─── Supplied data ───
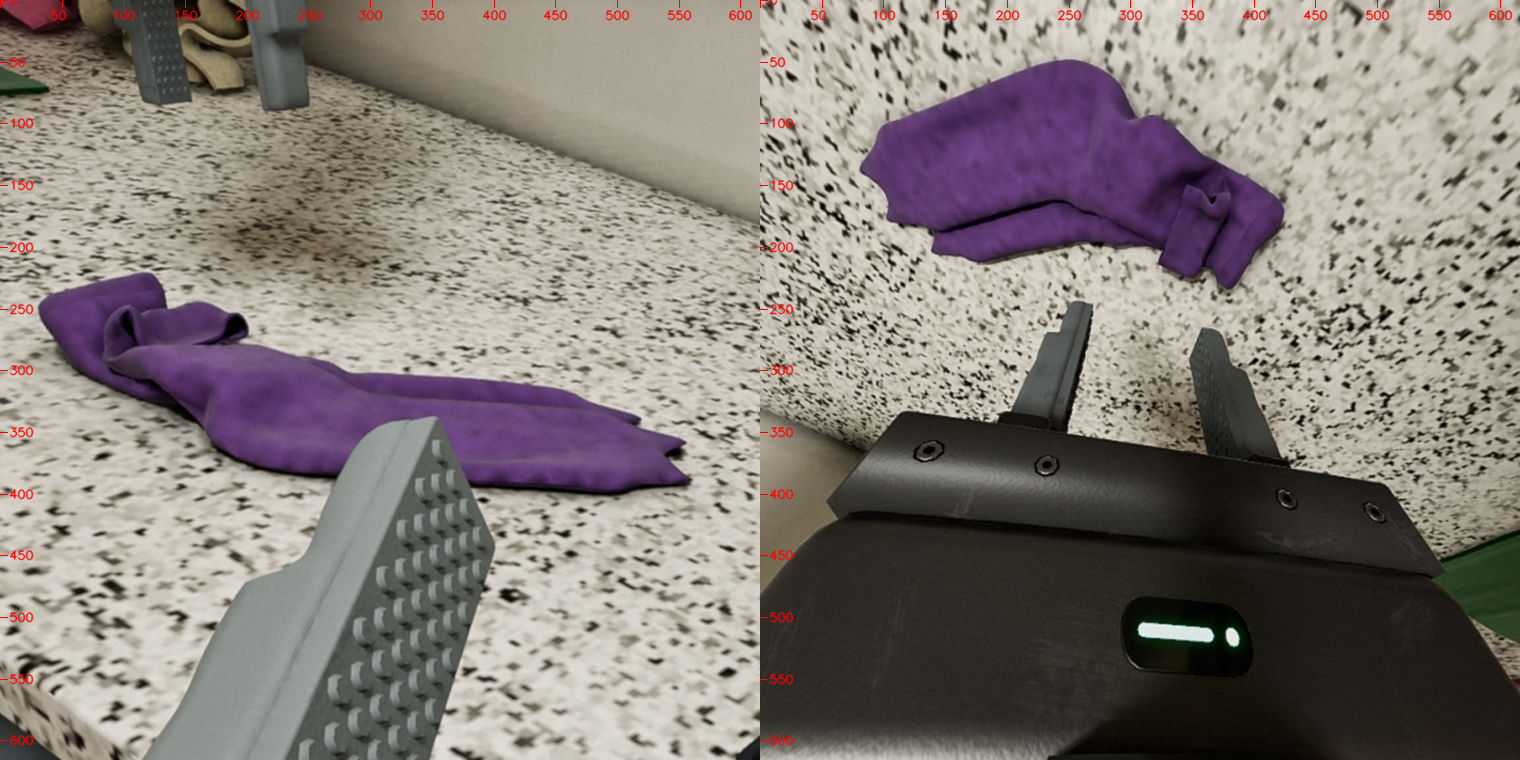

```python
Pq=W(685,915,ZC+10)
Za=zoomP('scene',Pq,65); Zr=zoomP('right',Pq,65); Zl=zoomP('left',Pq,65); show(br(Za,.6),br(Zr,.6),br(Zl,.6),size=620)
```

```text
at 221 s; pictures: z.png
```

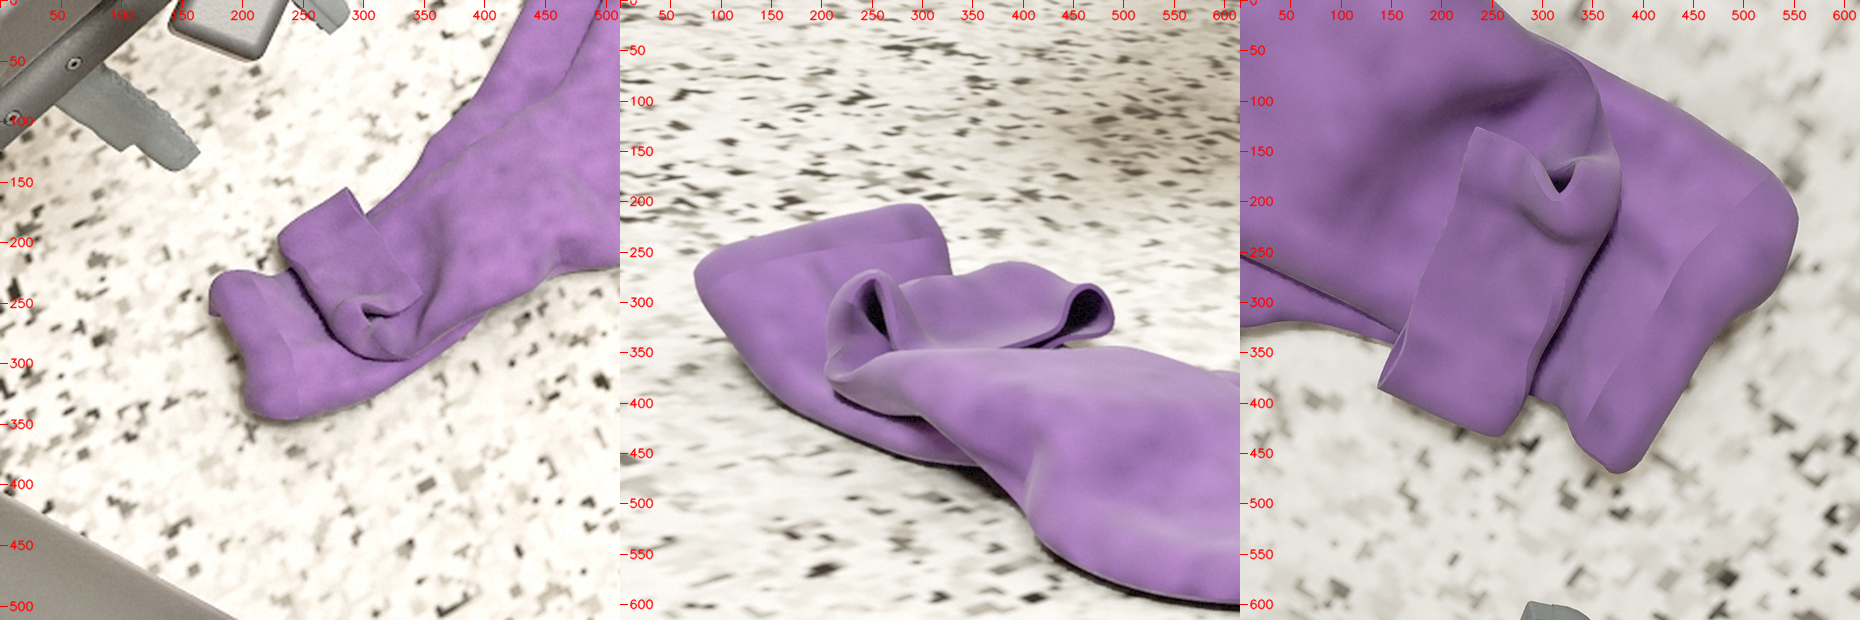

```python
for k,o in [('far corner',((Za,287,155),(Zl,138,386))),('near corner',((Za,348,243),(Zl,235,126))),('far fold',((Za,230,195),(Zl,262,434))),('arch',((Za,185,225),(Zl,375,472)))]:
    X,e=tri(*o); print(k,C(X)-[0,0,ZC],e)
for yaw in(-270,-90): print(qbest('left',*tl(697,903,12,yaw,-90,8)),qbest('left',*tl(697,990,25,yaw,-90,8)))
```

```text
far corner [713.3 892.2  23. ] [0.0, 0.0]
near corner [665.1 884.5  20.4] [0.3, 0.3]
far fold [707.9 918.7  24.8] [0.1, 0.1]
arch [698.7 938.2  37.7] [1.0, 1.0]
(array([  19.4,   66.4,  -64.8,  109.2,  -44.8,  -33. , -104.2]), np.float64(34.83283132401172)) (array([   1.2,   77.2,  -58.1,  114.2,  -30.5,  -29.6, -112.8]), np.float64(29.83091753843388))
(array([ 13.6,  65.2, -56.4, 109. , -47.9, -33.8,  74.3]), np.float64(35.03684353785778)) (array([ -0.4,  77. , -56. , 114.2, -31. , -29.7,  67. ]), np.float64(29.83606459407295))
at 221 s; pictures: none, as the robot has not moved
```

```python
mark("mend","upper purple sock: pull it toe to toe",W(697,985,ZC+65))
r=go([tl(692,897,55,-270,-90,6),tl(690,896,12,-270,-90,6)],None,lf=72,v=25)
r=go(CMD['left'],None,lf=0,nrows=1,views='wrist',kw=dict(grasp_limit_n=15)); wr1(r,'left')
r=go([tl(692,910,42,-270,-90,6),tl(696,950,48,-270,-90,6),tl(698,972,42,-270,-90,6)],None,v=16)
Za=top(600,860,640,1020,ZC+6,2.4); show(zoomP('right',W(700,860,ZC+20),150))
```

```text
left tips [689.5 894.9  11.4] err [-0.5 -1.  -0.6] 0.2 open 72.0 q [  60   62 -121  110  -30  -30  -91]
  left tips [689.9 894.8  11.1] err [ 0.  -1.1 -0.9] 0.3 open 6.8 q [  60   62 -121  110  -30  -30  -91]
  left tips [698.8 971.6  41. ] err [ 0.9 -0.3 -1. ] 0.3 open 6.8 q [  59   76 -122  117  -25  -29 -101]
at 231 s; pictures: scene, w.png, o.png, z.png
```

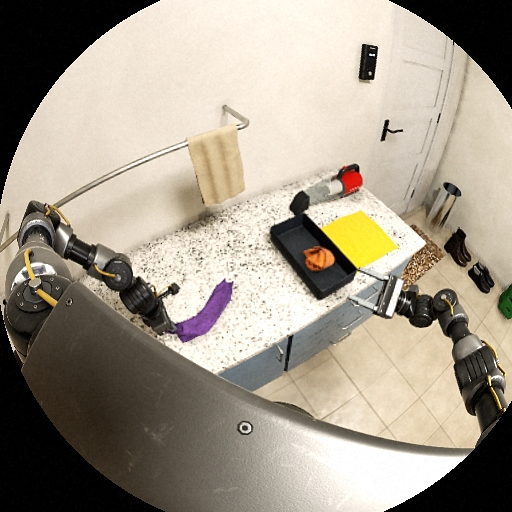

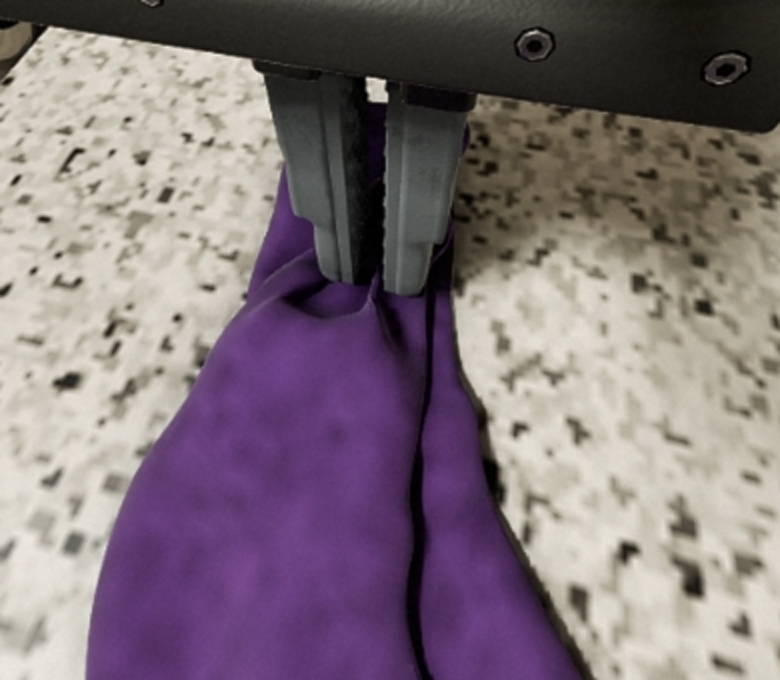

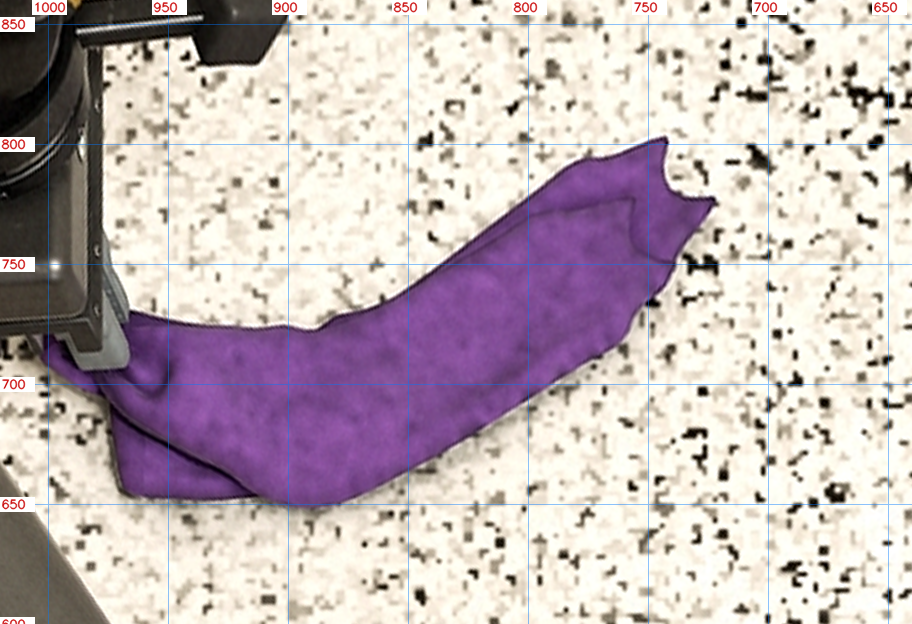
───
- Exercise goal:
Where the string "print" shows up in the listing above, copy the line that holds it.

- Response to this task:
    X,e=tri(*o); print(k,C(X)-[0,0,ZC],e)
for yaw in(-270,-90): print(qbest('left',*tl(697,903,12,yaw,-90,8)),qbest('left',*tl(697,990,25,yaw,-90,8)))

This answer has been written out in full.